3 Answers, 1 is accepted
You can find more details on spell checking a Kendo editor in the following Feedback Portal item: https://feedback.telerik.com/kendo-jquery-ui/1358507-add-spell-check-to-kendo-ui-editors.
As for RadSpell - the UI for ASP.NET AJAX controls are not supported under MVC (link), yet if you wish you could try using the RadEditor that uses RadSpell internally and review this KB article on excluding the handlers from routing. Note that should you try this, you'd need a WebForm (perhaps in an iframe in a view) and that can make things too complex, in addition to being a scenario that is not supported.
Regards,
Marin Bratanov
Progress Telerik

Thanks for the response - appreciated.
I'm a little disappointed that Telerik clearly have the code needed to do spell checking yet have not implemented it in their modern .net razor core offering. I'm sure you have a lot on but the post you refer to shows that 3rd parties can achieve it and that it was requested 4 years ago. Dare I ask if its on a road-map?
Leaves me looking for yet another work around (that is supported). Note my spell check was turned off (no idea why) but some users won't realise Chrome has it built in.
To be blunt and get this out of the way like a band-aid - we do not plan on implementing our own spell checking for Kendo UI. This is why its status in the feedback portal is "declined".
Here is a list of some of the reasons:
- In this day and age, browsers have spell checking turned on by default, and that is usually tied to the language they are actually using, so that takes off that configuration off your hands.

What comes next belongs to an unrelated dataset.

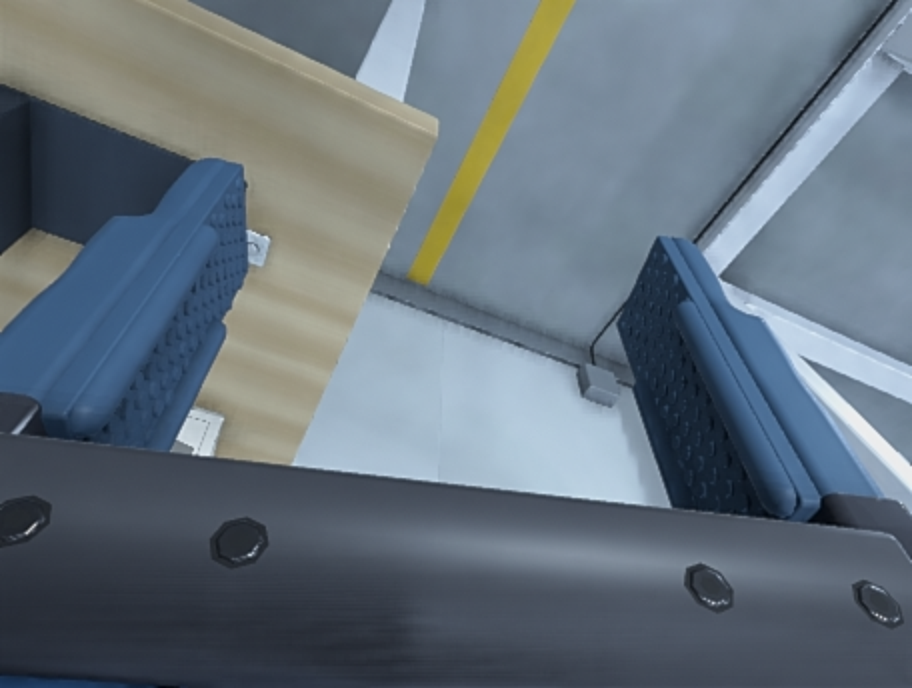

- RadSpell was implemented 16 years ago when IE6 was considered the norm and spell checking didn't exist. This is no longer the case.
- There are now many other solutions that offer spell checking and have that as their primary goal - some of them integrate explicitly with Kendo, others are browser extensions that hook on every editable field on the page. They are likely to be better and more focused on this than we could be, since we also have to maintain 100+ other components across a plethora of frameworks.

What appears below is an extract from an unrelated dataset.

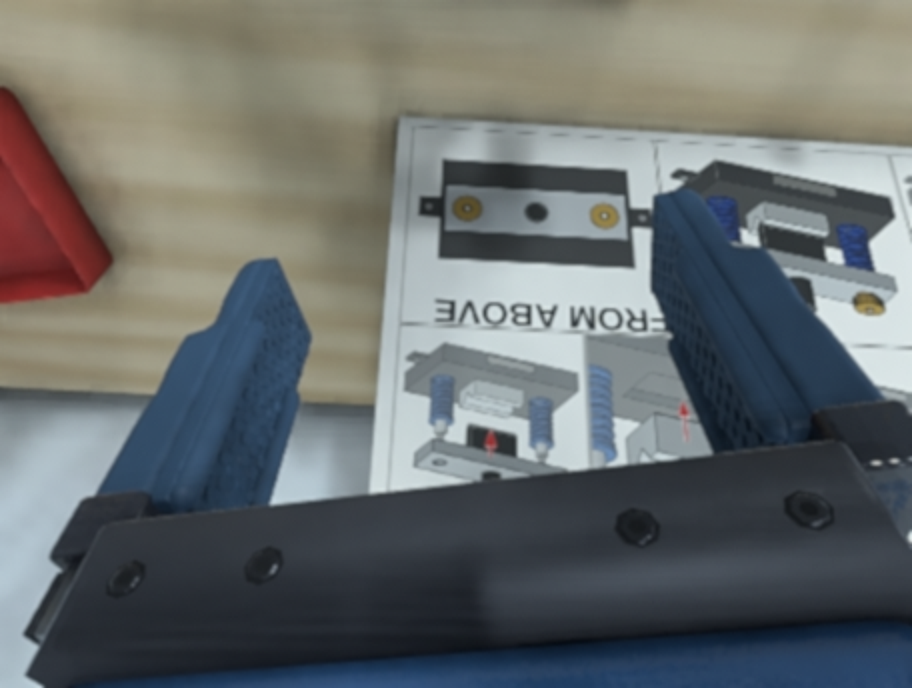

- Kendo is platform agnostic by nature. The UI for ASP.NET Core is just wrappers that, basically, generate scripts to initialize the jQuery widgets. This means that spell checking must work purely in the browser, as opposed to a .NET solution running on a server that we have in WebForms. Thus, we can't port this code, we have to rewrite everything from scratch, and even then it will come at a huge performance cost - both the size of the dictionaries, and iterating over them with JS. This does not even begin to consider custom dictionaries and their persistence. Considering the points above, this was deemed as not feasible a while ago. Doing that would mean that we don't do other things that have significantly larger impact on our customers.
I hope this explains the situation in sufficient detail.